Domonique Hensler, senior director of systemwide care at Rady, said in an interview in early April that the ongoing challenge with expanding integrated psychiatric care in pediatric doctor’s offices has not been training family medicine physicians to conduct screenings for signs of depression nor getting social workers to do immediate consultations, but rather getting health insurance companies to reimburse the work.

“Some are starting to remove their prior authorization requirements or already have, and that’s a game changer, but others still have a foot in both worlds,” Hensler said. “Some of the health plans sub delegate out to a third-party vendor, doing mental health care carve-outs with another agency.”

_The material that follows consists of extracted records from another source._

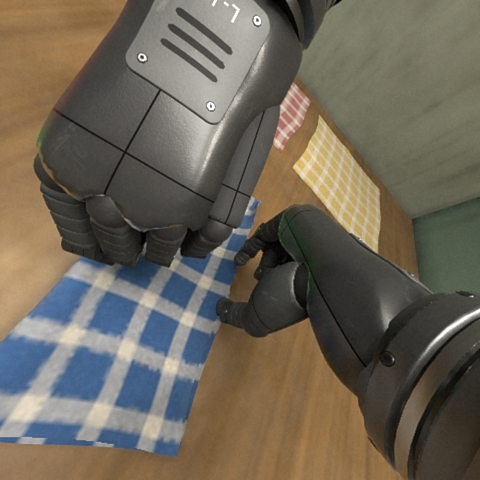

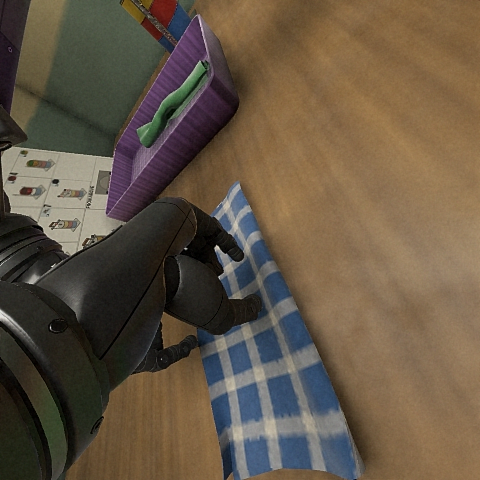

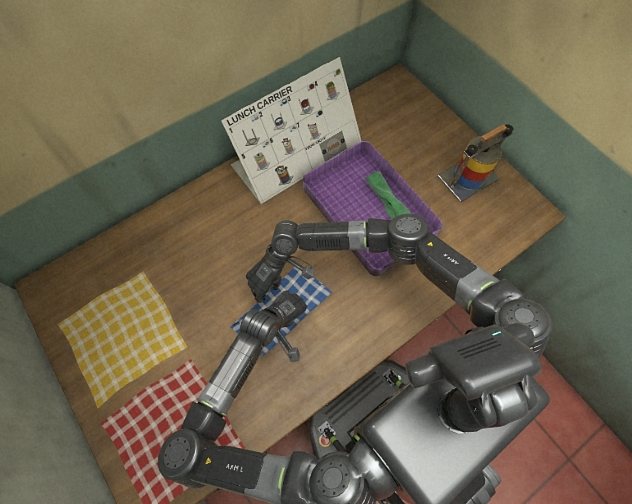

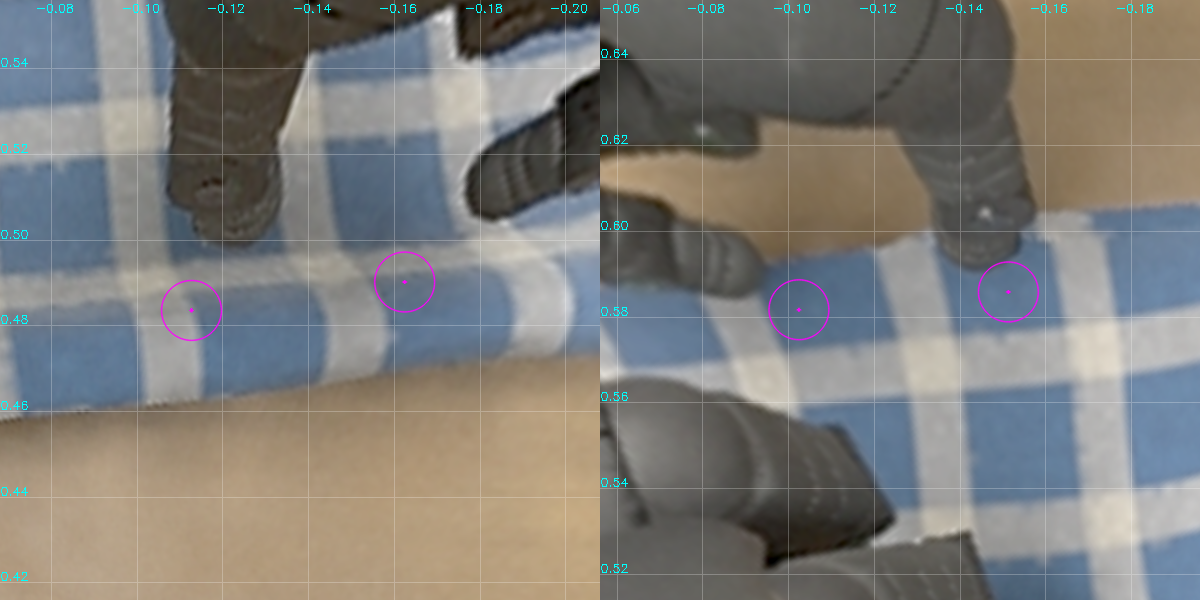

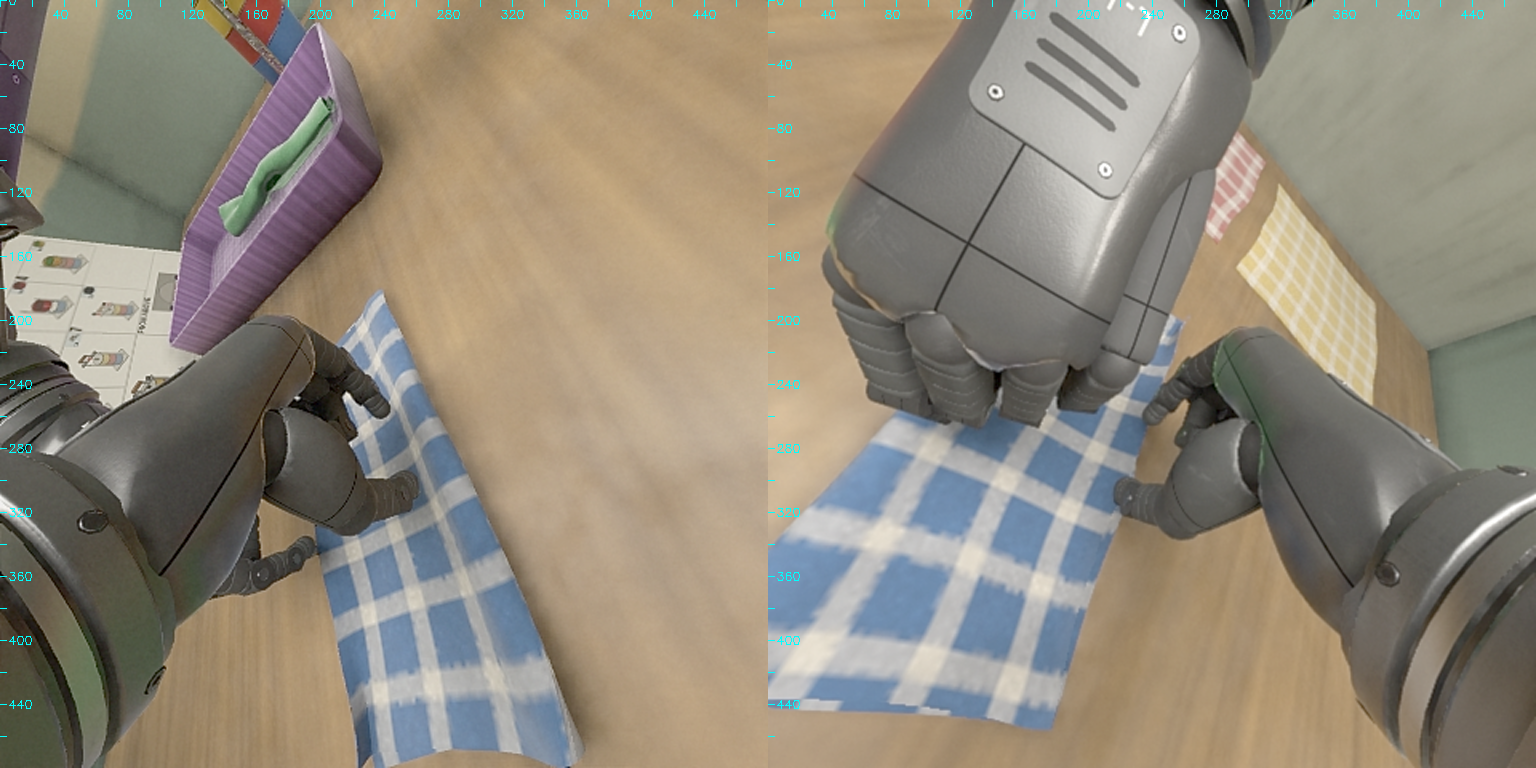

Medi-Cal, health insurance of last resort for California’s neediest residents, also has several programs that can support integration of mental health care within doctor’s offices, though existing programs don’t quite fit the system that has been created in its pediatric clinics, Rady analysts said.

Luke Bergmann, director of behavioral health for San Diego County, said in a recent interview that federally qualified health centers such as Family Health Centers have enhanced ability to get such services covered under Medi-Cal, a fact that Gordon confirmed.

What will it take to get this mode of care fully situated throughout American health care?

Talking to experts in different parts of the country, she said, is part of the process. Cohen said that understanding how medical providers are successfully integrating mental health into routine office visits can help change the system.

“Then I can go to my partners at Medi-Cal or at Medicare and say, ‘look, this is the best evidence,'” Cohen said.